The average annual revenue of the seller or smaller party was $453 million in Q3 2023, which exceeded pre-pandemic figures. Between 2017 and 2019, the average size of the seller ranged from $272 million to $409 million. However, the average size of the seller dropped from the 2022 year-end average of $852 million.

There was only one mega-merger in the third quarter—a deal where the smaller party has annual revenues above $1 billion.

Total revenue generated by the mergers and acquisitions was $8.2 billion, up from $7.4 billion in Q3 2020 and $5.1 billion in Q3 2021, but down from the $13.3 billion generated in Q2 2023. The transacted revenue last quarter was driven by three mega-mergers, the report noted. After disregarding the mega-mergers from each quarter, the revenue in Q3 was $243 million, while that of Q2 was just $159 million.

In 14 of the 18 announced deals in Q3 2023, not-for-profit health systems were the acquiring or larger party, while the remaining four larger parties were for-profit systems. Half of the not-for-profit acquirers were academic/university-affiliated organizations.

The transactions where the acquirer was a for-profit system included three acquired organizations that were financially distressed. According to the report, 39 percent of announced transactions in Q3 2023 included a party that cited financial distress as a transaction driver or had publicly available information that alluded to financial challenges.

Hospitals and health systems have been experiencing significant financial pressure since 2022, when median operating margins were negative for the whole year. Margins have moved into the positives in 2023 but remain low.

Smaller and medium-sized health systems with annual revenues between $250 and $750 million often seek partners due to rising expenses.
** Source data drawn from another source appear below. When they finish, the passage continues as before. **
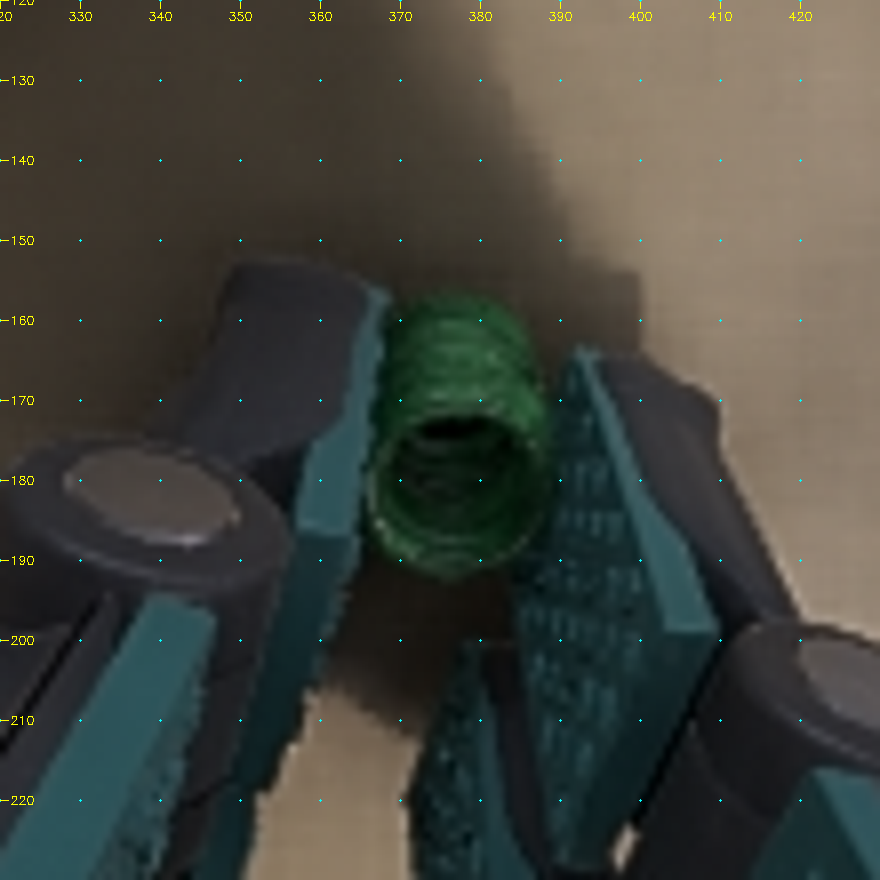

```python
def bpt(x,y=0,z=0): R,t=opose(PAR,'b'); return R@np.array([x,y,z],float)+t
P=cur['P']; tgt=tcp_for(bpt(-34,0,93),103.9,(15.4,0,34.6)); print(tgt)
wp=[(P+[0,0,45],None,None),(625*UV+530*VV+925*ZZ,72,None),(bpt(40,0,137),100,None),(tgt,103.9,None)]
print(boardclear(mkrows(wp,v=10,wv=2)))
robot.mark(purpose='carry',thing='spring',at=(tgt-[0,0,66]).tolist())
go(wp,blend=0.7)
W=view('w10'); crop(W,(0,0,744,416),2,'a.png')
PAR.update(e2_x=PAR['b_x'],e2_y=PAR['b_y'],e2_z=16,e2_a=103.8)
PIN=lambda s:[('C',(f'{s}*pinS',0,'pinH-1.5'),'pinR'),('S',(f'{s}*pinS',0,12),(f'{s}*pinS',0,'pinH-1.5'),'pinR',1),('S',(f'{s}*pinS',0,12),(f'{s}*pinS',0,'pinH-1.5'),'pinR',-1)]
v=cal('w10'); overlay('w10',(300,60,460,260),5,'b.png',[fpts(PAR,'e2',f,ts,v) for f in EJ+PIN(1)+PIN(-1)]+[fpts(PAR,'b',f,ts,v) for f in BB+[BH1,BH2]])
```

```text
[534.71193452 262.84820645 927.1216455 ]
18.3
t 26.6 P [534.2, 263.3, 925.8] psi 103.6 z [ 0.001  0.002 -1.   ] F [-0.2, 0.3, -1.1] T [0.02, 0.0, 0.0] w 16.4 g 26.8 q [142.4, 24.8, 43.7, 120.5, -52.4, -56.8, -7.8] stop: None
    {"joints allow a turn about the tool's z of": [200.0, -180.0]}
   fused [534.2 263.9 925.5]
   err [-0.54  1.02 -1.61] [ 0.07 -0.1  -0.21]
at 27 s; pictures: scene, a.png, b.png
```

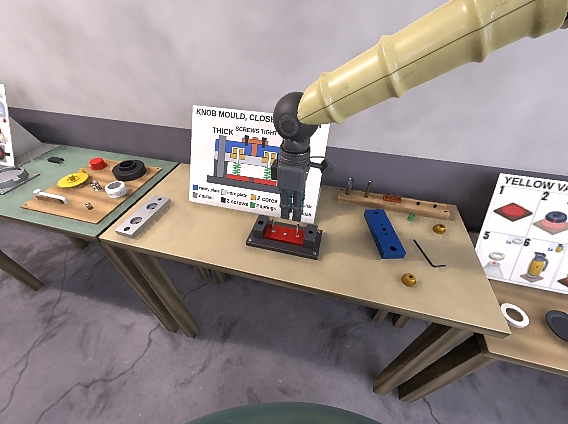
In recent quarters, health systems with revenues of $1 billion or more have also cited financial challenges as reasons behind mergers.

Some health systems participated in new transaction structures that allow them to maintain independence while partnering to improve patient care. For example, in Q3, UVA Health acquired a 5 percent ownership interest in Riverside Health System. Similarly, Novant Health acquired a 30 percent minority stake in South Carolina-based Conway Medical Center.

Increased regulatory scrutiny of healthcare transactions may impact merger and acquisition activity growth. The Federal Trade Commission (FTC) and the Department of Justice (DOJ) proposed new merger guidelines, and state attorneys general are receiving more authority to review proposed deals.